We have studied the two-particle Bose–Hubbard version of the celebrated Su-Schrieffer-Heeger topological model. Our comprehensive survey encompasses the complete range of possible dimerizations of the chain, including both the weakly dimerized and strongly dimerized regimes (where the relevant physics is captured by the Bose–Hubbard dimer). In doing so, we have been able to characterize some general properties of one-dimensional topological lattices with nonzero on-site interactions. Most importantly, the fingerprint of one-particle topology remains in the two-excitation sector, and manifests itself in the creation of new bands in the two-particle bandstructure, and novel types of highly localized state in the topological phase (as defined by the Zak phase in the single-particle sector). We have systematically reviewed the exotic gamut of possible eigenstates supported in the array, which are associated with distinctive patterns in their probability densities and thus are ripe for experimental detection.

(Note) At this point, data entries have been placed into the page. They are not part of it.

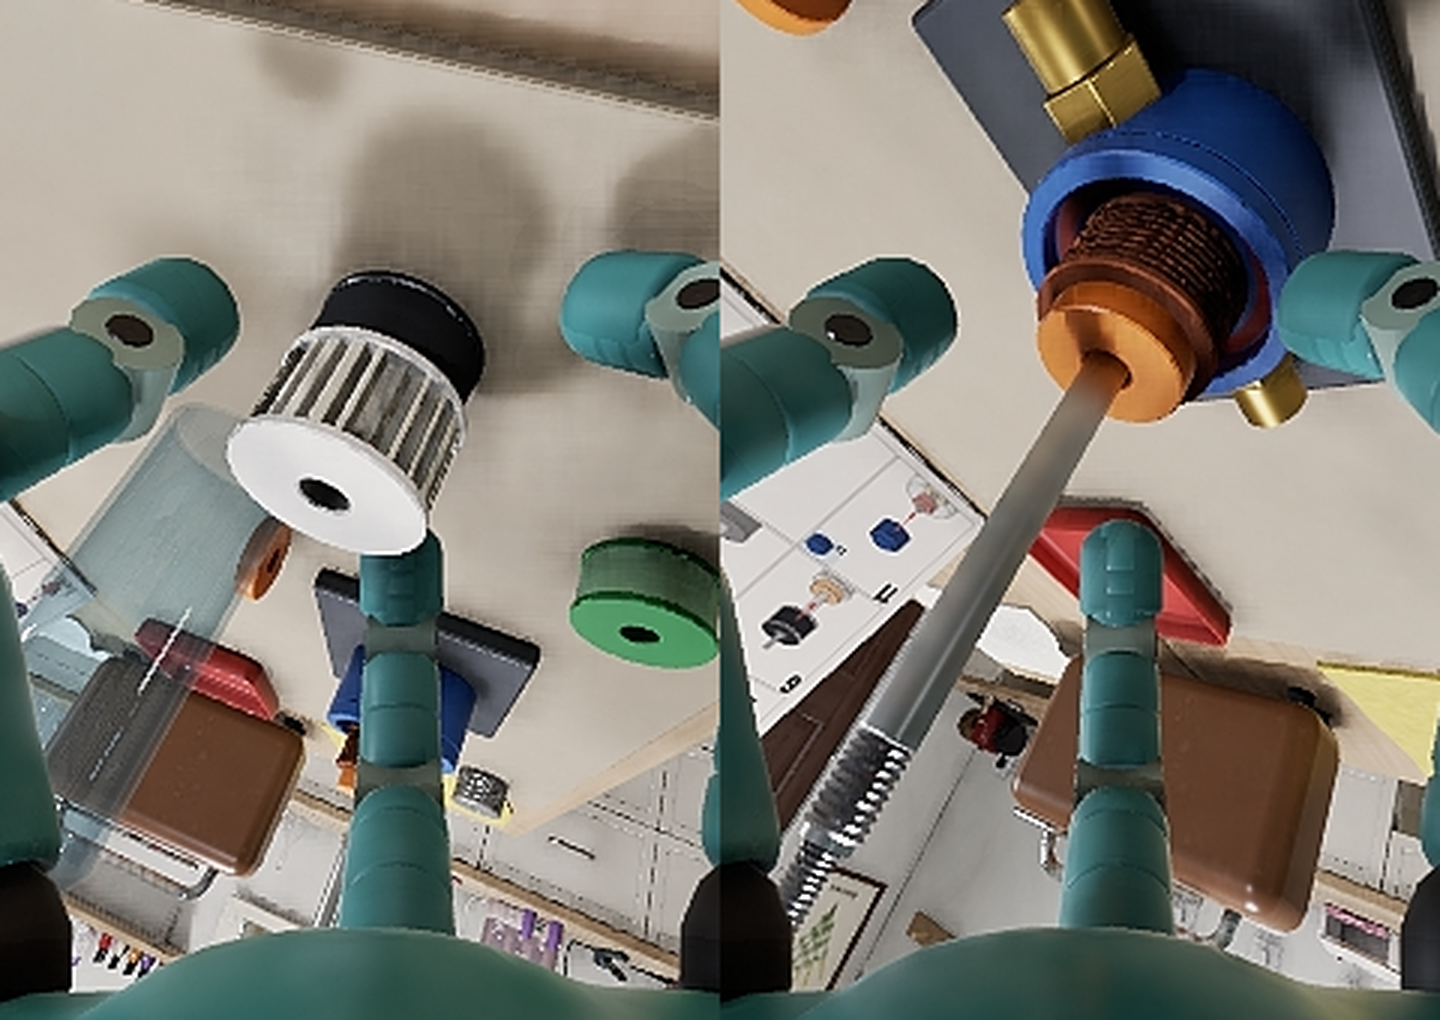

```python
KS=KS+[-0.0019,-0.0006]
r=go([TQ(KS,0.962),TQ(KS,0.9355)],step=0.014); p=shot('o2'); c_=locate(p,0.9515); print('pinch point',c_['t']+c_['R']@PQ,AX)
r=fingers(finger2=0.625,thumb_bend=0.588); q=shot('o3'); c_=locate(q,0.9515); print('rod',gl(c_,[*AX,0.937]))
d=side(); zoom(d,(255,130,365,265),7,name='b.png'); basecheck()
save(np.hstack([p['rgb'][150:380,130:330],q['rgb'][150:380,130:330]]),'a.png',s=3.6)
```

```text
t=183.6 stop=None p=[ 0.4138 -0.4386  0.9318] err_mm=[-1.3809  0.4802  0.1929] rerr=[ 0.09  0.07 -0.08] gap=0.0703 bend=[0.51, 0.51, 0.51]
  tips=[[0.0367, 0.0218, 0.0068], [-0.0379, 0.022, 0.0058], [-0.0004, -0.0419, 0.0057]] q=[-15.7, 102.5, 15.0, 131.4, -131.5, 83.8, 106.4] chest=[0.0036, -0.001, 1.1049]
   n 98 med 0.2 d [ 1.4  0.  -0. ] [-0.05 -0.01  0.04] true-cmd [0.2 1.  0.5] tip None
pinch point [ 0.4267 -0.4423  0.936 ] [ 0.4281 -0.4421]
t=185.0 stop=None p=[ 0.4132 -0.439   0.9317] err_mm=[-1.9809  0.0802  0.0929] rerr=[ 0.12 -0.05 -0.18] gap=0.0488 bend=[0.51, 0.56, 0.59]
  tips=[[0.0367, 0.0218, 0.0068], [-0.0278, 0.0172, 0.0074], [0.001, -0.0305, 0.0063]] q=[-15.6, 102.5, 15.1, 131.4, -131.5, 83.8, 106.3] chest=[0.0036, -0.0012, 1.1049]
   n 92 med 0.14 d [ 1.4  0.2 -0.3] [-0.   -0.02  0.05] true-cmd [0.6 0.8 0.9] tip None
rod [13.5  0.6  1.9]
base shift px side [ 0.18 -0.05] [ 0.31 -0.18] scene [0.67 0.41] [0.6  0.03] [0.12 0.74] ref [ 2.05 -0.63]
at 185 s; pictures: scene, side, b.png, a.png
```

On the experimental side, recently there have been a number of exciting reports probing interacting Su-Schrieffer-Heeger-like setups using platforms as diverse as topolectrical circuits53 and arrays of superconducting qubits54. Meanwhile, interaction effects in related topological models have been realized using magnons55,56, optical lattices57, Bose–Einstein condensates58, Rydberg atoms59, and a 24-qubit superconducting processor60. Hence, the theoretical results that we have reported should have some utility in a plethora of modern experimental systems with the scope to modulate the strength of interactions in an array of resonators. For example, one may exploit superconducting qubits in order to produce effective interactions between supposedly noninteracting photons61,62,63.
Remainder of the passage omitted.